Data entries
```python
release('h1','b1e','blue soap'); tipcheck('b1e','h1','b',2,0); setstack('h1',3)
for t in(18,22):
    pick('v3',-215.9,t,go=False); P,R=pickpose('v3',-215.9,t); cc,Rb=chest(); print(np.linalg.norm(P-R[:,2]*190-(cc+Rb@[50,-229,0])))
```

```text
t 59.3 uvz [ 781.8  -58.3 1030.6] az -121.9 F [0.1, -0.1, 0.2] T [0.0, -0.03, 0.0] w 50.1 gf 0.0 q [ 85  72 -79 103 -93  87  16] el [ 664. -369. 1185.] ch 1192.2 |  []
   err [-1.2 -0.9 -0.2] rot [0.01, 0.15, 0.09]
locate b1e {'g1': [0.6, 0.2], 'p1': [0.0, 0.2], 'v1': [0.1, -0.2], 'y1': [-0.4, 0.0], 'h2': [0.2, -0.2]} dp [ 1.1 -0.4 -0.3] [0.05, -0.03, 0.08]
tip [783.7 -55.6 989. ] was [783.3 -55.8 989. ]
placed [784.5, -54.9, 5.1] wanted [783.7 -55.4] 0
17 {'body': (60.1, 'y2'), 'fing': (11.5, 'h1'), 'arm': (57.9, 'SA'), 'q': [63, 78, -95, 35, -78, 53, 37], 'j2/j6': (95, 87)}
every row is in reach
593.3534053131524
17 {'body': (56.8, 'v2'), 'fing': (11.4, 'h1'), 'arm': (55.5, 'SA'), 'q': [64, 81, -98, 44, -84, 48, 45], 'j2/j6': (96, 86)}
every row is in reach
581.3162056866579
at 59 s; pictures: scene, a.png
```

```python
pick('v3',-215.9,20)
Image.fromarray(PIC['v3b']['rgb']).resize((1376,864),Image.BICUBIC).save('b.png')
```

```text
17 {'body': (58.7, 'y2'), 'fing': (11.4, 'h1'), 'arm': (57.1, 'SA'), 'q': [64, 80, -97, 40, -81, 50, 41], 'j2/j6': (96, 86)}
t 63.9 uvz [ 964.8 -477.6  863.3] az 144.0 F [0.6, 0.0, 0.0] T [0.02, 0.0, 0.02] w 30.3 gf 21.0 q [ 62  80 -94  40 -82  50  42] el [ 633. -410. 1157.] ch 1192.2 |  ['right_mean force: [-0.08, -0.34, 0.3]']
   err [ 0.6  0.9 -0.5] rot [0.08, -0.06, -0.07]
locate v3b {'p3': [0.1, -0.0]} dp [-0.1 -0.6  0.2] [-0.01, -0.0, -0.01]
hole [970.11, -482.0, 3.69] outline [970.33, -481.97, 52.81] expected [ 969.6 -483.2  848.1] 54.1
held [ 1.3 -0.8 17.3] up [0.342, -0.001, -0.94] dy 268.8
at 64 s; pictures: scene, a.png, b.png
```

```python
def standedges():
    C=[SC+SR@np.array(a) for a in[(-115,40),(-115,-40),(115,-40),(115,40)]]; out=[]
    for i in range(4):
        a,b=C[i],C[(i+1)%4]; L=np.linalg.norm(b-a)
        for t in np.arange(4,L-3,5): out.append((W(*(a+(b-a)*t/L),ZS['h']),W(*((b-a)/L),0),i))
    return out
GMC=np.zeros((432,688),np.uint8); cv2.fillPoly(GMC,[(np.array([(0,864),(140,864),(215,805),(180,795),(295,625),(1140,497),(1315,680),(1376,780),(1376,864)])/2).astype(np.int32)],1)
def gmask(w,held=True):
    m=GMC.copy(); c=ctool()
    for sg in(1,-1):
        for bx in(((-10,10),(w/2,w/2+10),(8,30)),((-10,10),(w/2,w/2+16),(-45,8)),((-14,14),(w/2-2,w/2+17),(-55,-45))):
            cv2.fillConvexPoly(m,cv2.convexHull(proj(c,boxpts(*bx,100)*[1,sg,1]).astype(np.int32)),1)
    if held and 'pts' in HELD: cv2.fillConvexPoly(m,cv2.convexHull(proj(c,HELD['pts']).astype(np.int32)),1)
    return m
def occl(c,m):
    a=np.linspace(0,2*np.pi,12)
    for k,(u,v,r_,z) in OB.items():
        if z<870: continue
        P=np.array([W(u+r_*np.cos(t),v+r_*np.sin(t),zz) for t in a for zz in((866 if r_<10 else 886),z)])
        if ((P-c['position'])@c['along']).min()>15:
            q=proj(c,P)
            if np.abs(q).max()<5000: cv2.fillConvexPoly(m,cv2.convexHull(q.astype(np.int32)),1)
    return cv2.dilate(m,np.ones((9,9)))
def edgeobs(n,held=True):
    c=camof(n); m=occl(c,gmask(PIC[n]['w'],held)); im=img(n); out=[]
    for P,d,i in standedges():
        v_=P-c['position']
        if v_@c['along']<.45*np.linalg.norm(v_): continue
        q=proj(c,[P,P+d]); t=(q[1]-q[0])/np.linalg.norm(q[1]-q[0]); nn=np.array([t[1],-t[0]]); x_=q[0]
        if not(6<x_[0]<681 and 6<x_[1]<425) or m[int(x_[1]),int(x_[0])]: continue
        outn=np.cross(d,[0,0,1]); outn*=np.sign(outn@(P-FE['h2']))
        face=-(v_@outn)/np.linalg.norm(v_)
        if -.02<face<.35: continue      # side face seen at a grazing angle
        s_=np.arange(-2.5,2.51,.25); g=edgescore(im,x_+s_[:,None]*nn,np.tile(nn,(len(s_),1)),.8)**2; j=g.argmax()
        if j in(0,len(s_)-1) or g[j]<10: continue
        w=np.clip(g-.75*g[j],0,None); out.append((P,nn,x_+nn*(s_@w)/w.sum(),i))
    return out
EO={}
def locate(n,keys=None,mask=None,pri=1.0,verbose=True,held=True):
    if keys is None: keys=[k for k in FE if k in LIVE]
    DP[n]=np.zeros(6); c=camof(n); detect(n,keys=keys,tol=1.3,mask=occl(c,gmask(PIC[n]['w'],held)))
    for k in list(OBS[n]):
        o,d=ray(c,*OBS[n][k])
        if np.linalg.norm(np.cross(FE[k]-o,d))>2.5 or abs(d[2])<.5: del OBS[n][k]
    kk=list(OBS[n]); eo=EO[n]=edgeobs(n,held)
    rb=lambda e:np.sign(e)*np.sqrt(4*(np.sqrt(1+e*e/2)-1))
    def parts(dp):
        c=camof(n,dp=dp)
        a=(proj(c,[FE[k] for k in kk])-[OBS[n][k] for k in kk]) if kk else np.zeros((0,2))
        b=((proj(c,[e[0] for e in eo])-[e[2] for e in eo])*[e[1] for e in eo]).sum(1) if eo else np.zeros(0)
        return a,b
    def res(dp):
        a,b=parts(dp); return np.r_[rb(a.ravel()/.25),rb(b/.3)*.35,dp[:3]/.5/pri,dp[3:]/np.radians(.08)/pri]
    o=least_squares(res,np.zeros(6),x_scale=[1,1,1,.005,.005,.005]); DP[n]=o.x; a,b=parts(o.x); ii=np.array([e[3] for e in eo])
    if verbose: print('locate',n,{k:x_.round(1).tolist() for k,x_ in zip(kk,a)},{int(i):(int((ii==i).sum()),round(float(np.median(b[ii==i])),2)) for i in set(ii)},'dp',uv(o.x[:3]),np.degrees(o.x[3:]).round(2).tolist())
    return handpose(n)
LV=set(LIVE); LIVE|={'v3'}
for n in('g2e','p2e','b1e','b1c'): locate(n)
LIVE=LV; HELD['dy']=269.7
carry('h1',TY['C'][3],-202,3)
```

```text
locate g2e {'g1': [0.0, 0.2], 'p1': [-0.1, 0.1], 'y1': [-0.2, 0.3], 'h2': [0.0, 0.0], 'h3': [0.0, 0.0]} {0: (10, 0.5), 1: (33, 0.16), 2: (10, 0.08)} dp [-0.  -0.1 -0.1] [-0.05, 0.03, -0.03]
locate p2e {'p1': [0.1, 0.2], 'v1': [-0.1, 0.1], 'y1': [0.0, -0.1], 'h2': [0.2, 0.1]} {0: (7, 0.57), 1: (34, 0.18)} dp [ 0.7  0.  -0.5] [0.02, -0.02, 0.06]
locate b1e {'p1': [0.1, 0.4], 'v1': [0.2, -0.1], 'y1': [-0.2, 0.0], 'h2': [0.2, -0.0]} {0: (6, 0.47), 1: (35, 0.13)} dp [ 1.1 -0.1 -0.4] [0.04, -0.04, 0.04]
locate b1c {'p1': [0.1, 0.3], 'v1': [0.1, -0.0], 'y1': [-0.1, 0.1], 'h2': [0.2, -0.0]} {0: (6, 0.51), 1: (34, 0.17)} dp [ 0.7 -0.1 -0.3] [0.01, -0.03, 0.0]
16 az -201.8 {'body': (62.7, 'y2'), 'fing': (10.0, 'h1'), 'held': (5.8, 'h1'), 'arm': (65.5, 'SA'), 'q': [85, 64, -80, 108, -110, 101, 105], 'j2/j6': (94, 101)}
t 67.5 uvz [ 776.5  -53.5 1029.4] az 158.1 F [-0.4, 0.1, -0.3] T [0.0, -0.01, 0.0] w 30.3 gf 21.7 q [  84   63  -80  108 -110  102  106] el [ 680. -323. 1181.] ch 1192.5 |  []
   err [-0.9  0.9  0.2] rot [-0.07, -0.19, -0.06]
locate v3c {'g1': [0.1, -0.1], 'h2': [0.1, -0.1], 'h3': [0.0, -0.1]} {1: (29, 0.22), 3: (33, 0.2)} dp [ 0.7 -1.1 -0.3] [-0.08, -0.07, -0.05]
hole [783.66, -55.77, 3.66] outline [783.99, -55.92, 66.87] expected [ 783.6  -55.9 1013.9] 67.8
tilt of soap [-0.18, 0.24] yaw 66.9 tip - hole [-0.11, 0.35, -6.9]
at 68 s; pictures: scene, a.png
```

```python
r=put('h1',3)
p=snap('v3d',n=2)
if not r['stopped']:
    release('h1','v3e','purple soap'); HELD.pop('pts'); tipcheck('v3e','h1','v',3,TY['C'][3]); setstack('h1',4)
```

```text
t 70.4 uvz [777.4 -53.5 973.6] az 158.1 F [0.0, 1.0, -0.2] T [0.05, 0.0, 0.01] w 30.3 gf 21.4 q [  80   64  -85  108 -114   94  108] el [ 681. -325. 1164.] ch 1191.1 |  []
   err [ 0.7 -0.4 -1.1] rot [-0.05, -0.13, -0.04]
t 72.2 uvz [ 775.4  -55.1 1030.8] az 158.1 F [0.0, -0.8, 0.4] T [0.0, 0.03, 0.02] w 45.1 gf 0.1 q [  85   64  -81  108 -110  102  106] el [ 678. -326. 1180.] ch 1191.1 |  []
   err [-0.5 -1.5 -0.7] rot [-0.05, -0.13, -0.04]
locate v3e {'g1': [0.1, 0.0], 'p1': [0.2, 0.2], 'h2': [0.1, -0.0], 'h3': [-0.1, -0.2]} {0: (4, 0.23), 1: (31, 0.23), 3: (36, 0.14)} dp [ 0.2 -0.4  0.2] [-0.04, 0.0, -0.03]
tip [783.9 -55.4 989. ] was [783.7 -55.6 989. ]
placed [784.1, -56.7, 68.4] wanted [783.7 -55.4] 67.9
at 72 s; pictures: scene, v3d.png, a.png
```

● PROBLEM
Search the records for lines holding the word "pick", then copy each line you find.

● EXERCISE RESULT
    pick('v3',-215.9,t,go=False); P,R=pickpose('v3',-215.9,t); cc,Rb=chest(); print(np.linalg.norm(P-R[:,2]*190-(cc+Rb@[50,-229,0])))
pick('v3',-215.9,20)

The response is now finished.